Ed è secondo questi pochi, chiari e semplici principi che ho iniziato a viaggiare, prima con la fantasia, insieme agli amici che ho imparato a farmi attraverso i libri; e poi per davvero, sfruttando ogni occasione mi si presentasse per inserire un piccolo segnaposto nel mondo.

A chiusura del cerchio, c’è la fotografia.

Lisbona (PT)

“Si ricorda solo quello che non è mai accaduto”, è forse per questo che ho sempre sentito l’esigenza di catturare in un’immagine un momento, un attimo, di cui potrei, col passare del tempo, perdere il significato.
L’ennesimo tentativo di dare un senso alle cose.

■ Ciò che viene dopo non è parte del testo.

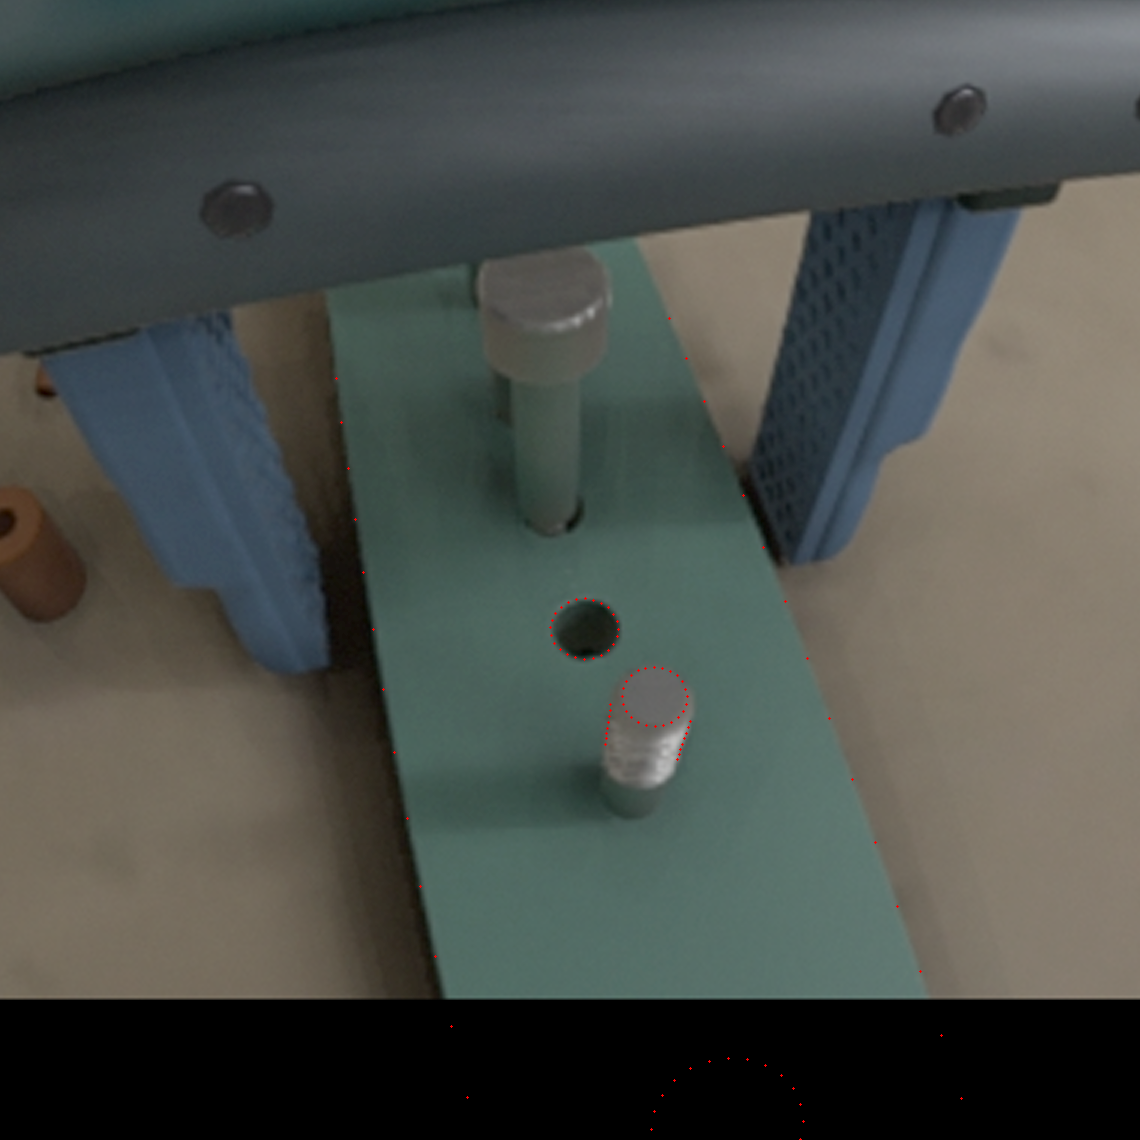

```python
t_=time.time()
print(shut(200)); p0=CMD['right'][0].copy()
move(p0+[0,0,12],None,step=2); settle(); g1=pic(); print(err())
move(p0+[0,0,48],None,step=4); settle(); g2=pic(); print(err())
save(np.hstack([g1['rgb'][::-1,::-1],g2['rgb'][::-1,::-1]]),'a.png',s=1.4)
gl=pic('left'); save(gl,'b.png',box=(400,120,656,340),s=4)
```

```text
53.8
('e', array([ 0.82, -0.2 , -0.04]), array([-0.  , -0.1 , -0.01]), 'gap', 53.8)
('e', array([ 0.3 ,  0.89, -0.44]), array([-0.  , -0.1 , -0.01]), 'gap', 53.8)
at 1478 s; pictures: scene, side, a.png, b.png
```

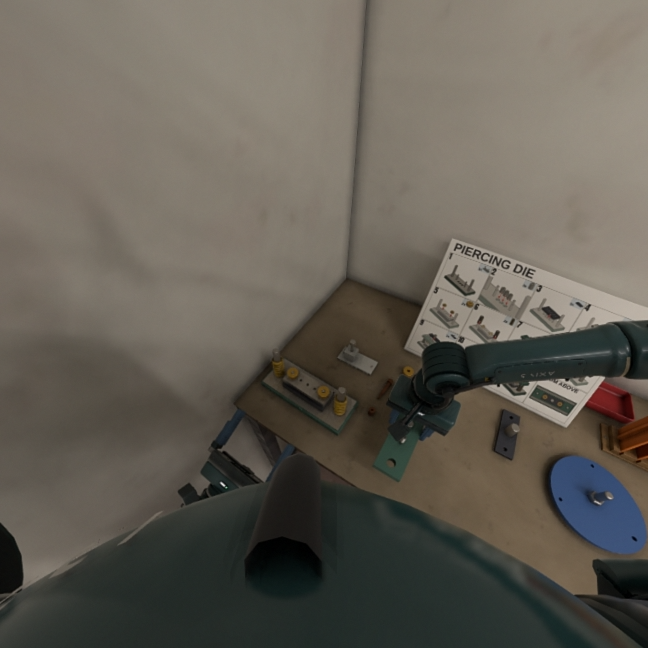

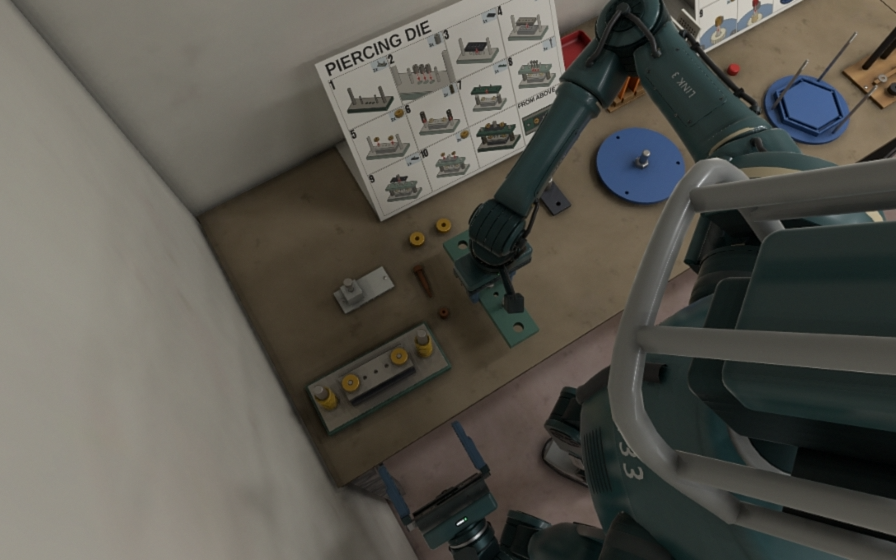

Il mio spostarmi per il mondo, quindi, è sempre stato accompagnato da una bella dose di parole e da una certa quantità di immagini, che hanno dato forma e sostanza ai miei viaggi, fornendomi di volta in volta spunti di riflessione e occhi diversi per guardare al mondo, perché alla fine conta di più ciò che si sceglie di non inquadrare.

HariboOnTheRoad è un mio desiderio da sempre, un posto in cui avrei potuto scrivere e, soprattutto, condividere.

L’ho sempre immaginata, ma non mi sono mai spinta oltre, forse frenata dalla paura di non aver abbastanza da dire. Una convinzione che, ahimè, non basta il tempo a fare andar via.

Alle volte, però, è sufficiente che qualcuno ti tenga accesa la fiamma per iniziare a bruciare; che lasciarsi aiutare non è mica una debolezza, ma ci vuole coraggio e quindi, forse, è la più grande dimostrazione di forza.